Partie 2 : Les premières années
En 1885, la congrégation achète un terrain de l’avenue McGill College. Le 21 octobre, la pierre angulaire du nouveau bâtiment est posée par John E. Moss, le président de la synagogue.
Un an plus tard, l’édifice est officiellement inauguré et la synagogue ouvre ses portes. Dans son allocution lors de la cérémonie d’ouverture, John E. Moss déclare que la congrégation sera désormais connue sous le nom de congrégation Shaar Hashomayim.
Inspiré par le nom officiel de la synagogue Bevis Marks de Londres, ce nom découle d’un passage de la Genèse décrivant le rêve de Jacob à propos de l’échelle :
Jacob s’éveilla de son sommeil et dit : « L’Éternel est dans ce lieu, et je ne le savais pas. » / Il fut effrayé et dit : « Que ce lieu est redoutable! Ce n’est pas autre chose que la maison de Dieu, et c’est la porte du ciel » (28:16-17).

Photographie composite réalisée à l’intérieur de l’édifice de la Congrégation Shaar Hashomayim sur l’avenue McGill College, 1890.
Une photographie composite — qui a été reproduite à plusieurs reprises dans des ouvrages d’histoire juive canadienne — présente l’intérieur de la synagogue.
La fin de siècle entraîne une transition à la direction de la synagogue. Depuis ses débuts, la congrégation n’avait pas réussi à retenir les services d’un rabbin pendant plus d’un court mandat. Cette situation change en 1902, quand le rabbin Herman Abramowitz, un jeune homme de 22 ans diplômé du Jewish Theological Seminary de New York, est engagé. Il est recommandé par Solomon Schechter, l’une des plus éminentes personnalités juives du 19e siècle et du début du 20e siècle.

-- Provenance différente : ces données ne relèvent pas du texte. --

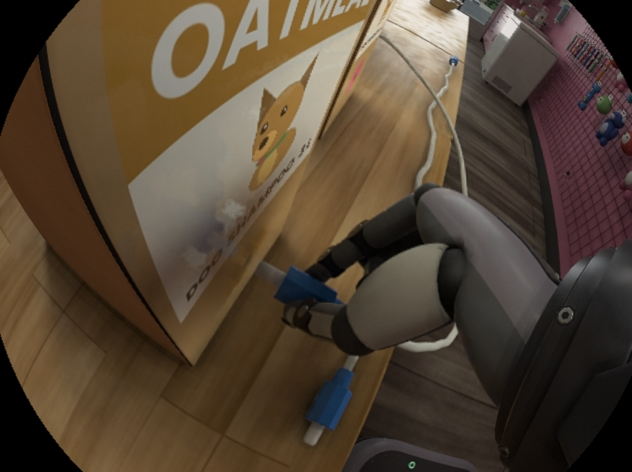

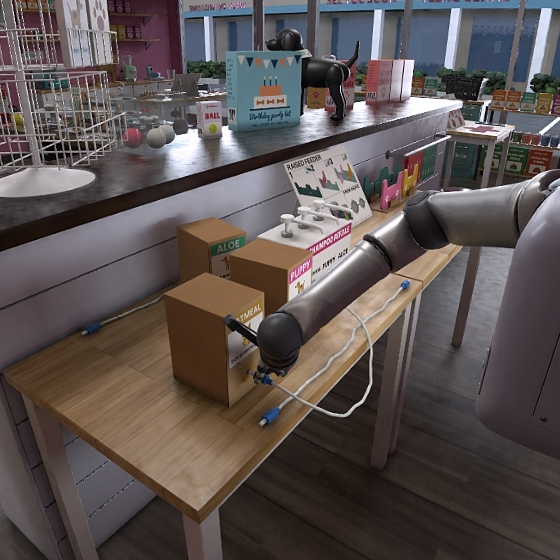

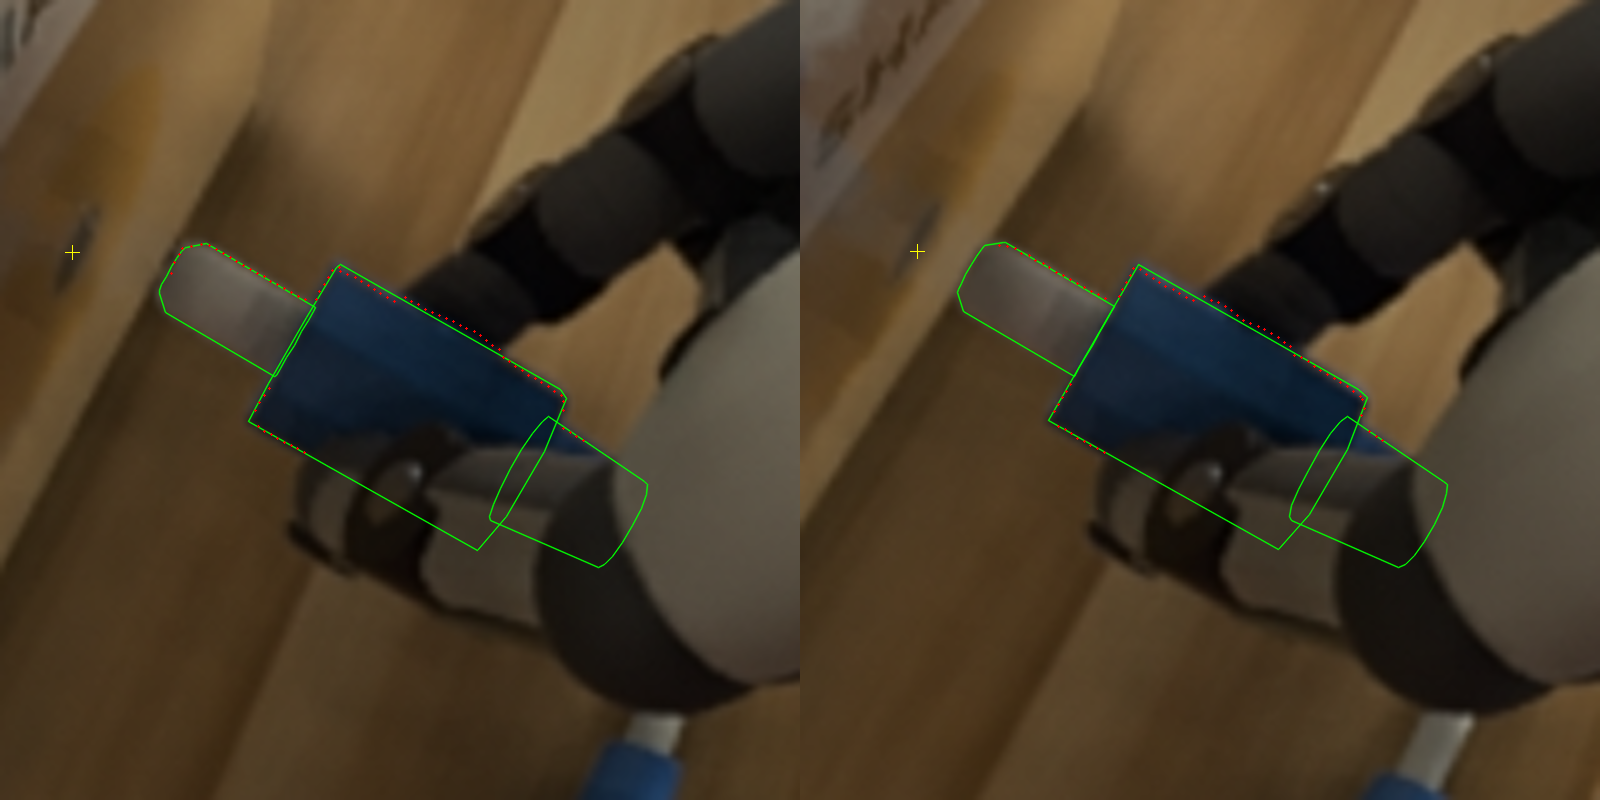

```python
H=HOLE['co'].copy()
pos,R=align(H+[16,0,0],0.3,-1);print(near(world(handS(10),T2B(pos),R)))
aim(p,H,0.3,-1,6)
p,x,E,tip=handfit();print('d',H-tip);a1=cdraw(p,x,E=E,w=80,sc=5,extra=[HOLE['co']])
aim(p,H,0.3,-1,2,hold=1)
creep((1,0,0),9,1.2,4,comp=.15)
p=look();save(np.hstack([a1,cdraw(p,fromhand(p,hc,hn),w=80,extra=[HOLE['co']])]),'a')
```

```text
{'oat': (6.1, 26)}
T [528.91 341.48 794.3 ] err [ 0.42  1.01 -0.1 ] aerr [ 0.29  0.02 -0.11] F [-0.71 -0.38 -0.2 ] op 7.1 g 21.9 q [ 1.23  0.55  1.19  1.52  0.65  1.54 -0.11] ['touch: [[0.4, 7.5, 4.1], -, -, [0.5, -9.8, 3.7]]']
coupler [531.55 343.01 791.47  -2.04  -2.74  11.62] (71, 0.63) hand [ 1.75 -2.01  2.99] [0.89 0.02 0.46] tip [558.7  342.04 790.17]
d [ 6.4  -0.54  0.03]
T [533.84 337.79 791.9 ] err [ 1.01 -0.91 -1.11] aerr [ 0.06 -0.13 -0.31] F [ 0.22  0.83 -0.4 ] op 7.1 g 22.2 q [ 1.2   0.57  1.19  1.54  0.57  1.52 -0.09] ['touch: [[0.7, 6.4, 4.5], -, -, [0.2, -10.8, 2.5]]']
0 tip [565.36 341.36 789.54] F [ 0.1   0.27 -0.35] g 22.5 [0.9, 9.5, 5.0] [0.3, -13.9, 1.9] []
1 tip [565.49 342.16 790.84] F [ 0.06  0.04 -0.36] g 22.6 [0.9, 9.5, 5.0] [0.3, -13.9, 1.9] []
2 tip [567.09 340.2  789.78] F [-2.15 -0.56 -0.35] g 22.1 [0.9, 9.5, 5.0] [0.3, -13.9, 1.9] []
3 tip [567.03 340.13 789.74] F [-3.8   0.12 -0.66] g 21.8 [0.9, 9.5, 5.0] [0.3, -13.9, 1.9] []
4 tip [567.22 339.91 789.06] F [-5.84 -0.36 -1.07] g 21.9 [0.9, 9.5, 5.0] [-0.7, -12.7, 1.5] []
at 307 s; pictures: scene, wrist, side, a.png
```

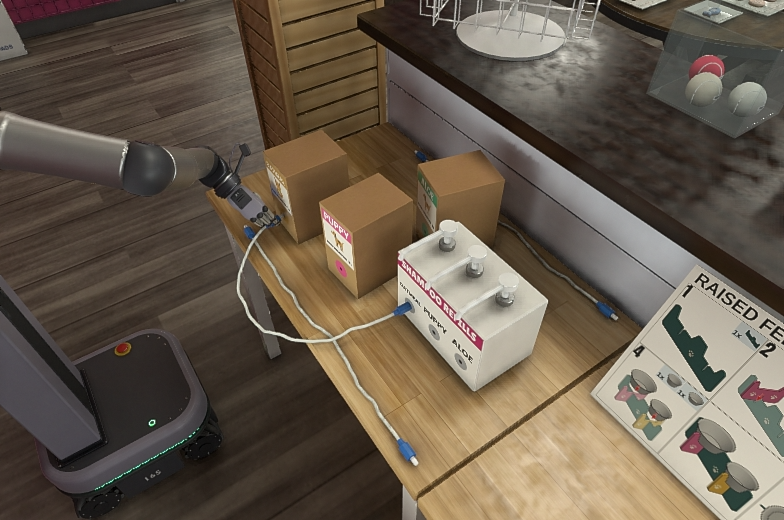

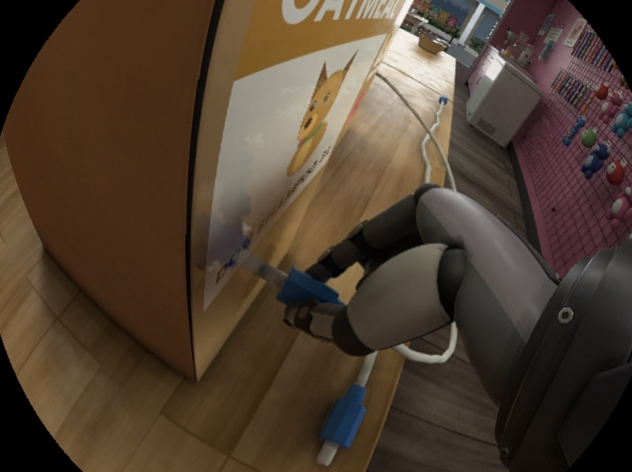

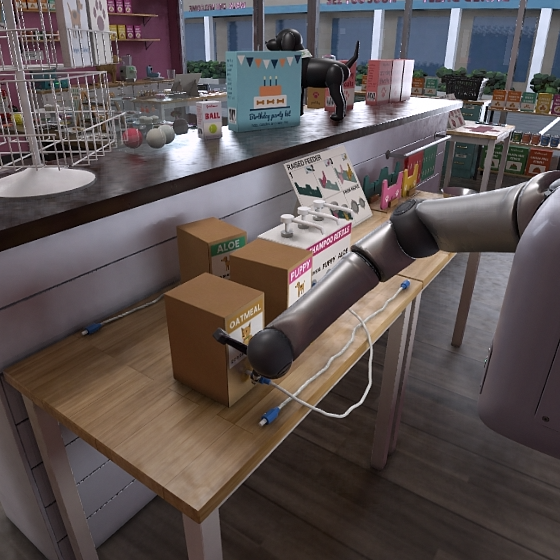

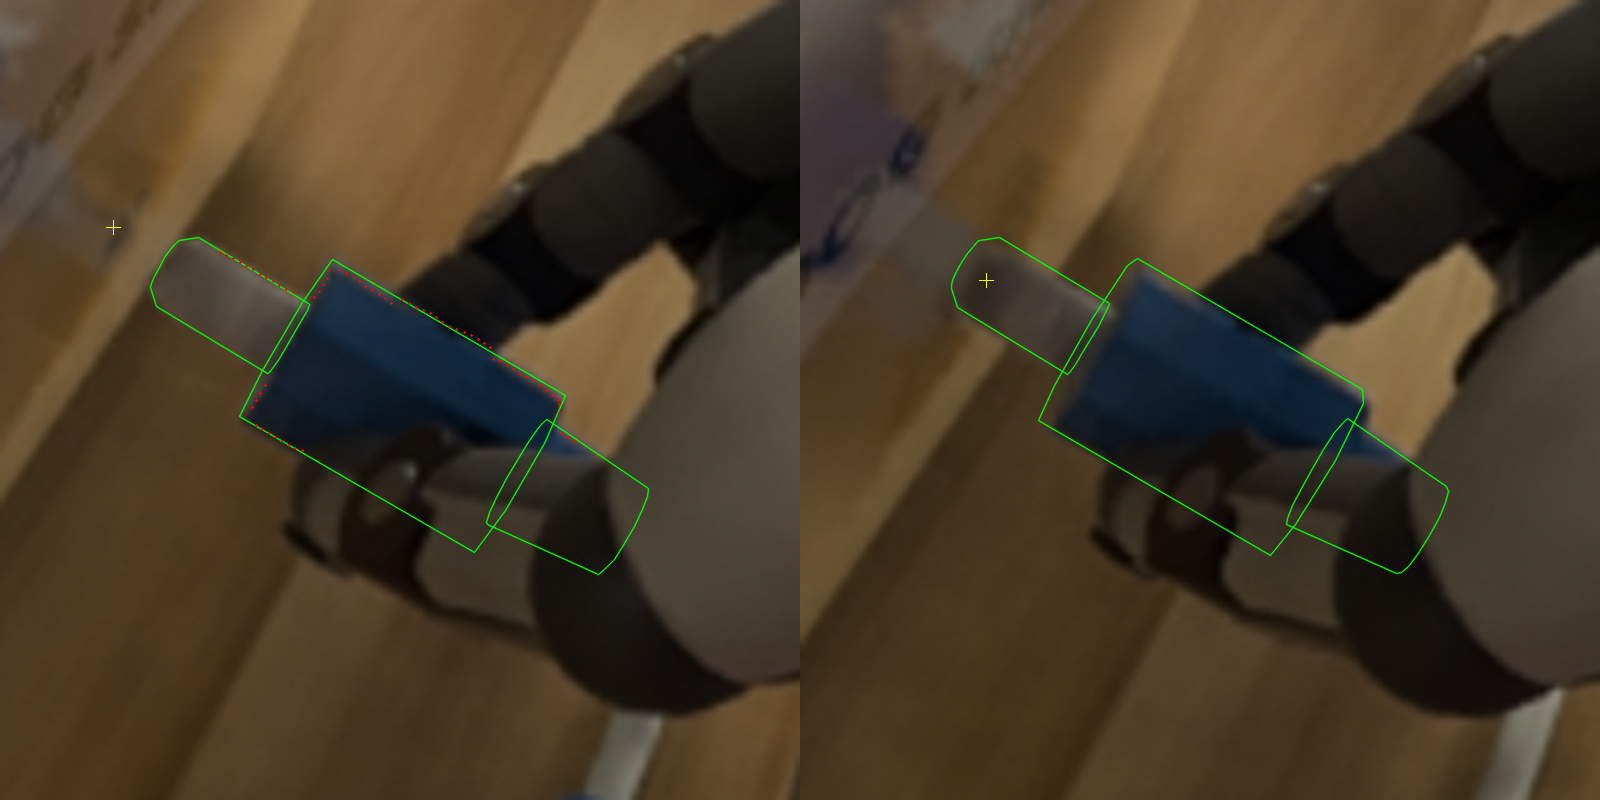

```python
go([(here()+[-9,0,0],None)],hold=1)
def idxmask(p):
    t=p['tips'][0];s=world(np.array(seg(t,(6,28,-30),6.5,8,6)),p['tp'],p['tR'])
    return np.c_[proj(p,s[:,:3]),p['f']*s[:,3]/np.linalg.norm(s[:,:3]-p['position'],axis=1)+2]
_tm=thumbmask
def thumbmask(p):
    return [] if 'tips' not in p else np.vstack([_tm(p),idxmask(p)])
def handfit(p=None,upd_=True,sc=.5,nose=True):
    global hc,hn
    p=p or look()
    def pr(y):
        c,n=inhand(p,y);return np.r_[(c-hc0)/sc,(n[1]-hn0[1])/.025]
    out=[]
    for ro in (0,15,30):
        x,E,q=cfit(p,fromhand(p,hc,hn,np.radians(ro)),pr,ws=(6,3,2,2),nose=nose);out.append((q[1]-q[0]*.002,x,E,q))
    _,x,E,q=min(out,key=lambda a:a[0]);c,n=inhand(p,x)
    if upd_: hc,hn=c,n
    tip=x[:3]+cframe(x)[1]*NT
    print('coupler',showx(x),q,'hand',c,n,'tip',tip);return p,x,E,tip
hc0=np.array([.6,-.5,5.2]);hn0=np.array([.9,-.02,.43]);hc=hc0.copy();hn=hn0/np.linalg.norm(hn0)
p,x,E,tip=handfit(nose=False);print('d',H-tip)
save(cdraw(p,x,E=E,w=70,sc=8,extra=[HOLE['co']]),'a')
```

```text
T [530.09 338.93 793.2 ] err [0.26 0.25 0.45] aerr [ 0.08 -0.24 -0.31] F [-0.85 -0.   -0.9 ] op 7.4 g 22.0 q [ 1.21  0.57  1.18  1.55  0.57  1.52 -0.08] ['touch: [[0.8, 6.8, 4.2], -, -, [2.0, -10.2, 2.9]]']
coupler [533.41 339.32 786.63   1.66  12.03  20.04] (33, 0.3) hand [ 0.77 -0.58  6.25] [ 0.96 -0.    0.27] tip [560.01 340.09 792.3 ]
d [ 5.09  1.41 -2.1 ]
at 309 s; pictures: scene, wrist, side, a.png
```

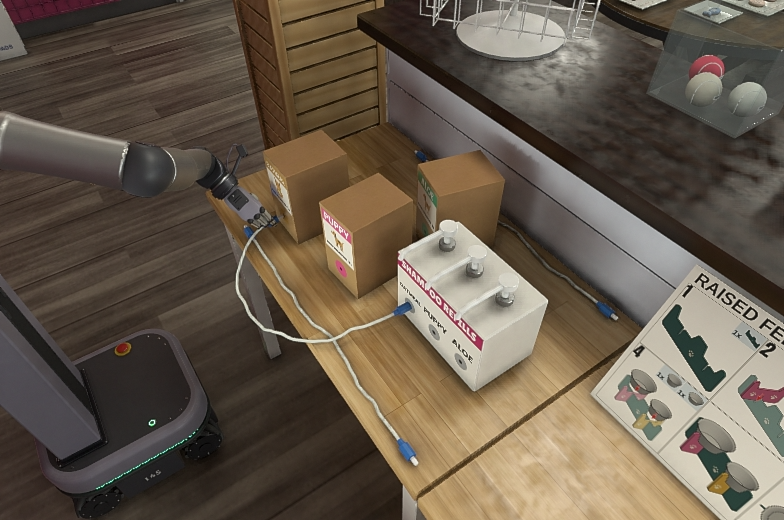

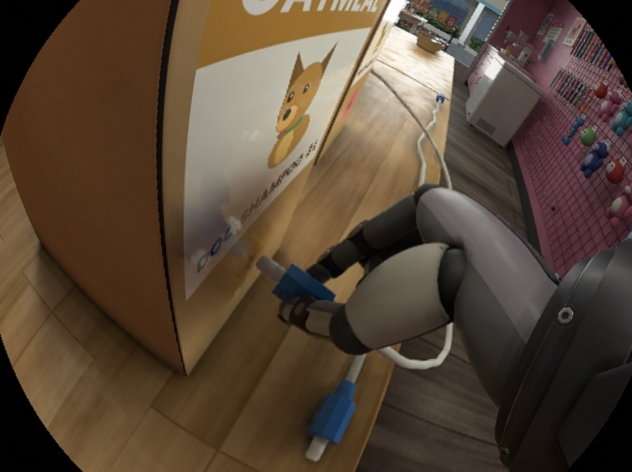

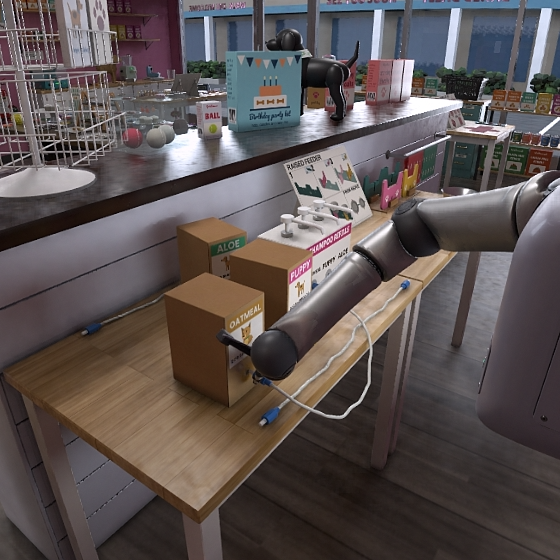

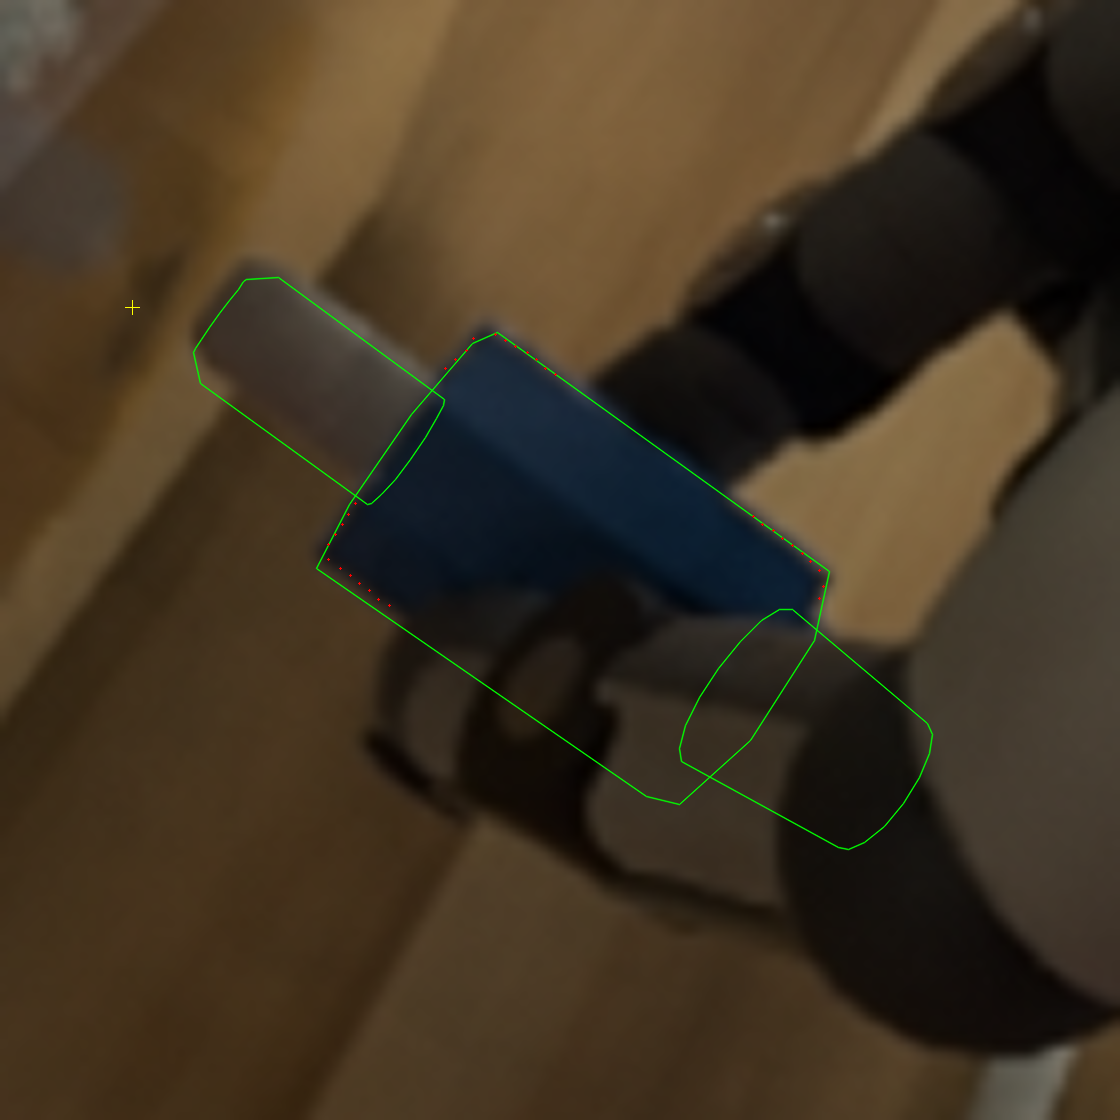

Le rabbin Abramowitz œuvre pour la congrégation jusqu’à sa mort en 1947. Pendant son mandat, il s’est forgé une réputation importante dans la communauté juive canadienne. En 1913, il s’est fait remarquer lorsqu’il a été appelé à témoigner dans la tristement célèbre affaire Plamondon, dans laquelle le notaire et journaliste québécois J. E. Plamondon a accusé les Juifs du Québec de pratiquer le meurtre rituel. En tant qu’expert du Talmud, Abramowitz a témoigné de la fausseté de cette allégation antisémite. Au cours de la Première Guerre mondiale, il a également été le premier aumônier juif du Canada.
À la même période, un changement survient dans la direction laïque de la synagogue. En 1890, la famille Moss, qui a marqué l’évolution de la synagogue durant ses premières décennies, s’installe en Angleterre. Ce vide est alors comblé par certaines familles, dont les Cohen : le patriarche Lazarus Cohen devient le président de la synagogue de 1896 à 1901, puis de 1907 à 1914.
Le fils de Lazarus, Lyon, laisse une empreinte encore plus forte sur la synagogue; il sera le président de la Shaar durant la plus longue période (25 ans au total).
Bien qu’il soit surtout connu, aujourd’hui, pour avoir été le grand-père de Leonard Cohen, Lyon Cohen était d’abord une figure majeure de la communauté juive canadienne. Il a été le premier président du Congrès juif canadien. De plus, il a fondé The Canadian Jewish Chronicle, le premier périodique juif de langue anglaise au Canada, ainsi que plusieurs institutions communautaires encore actives de nos jours.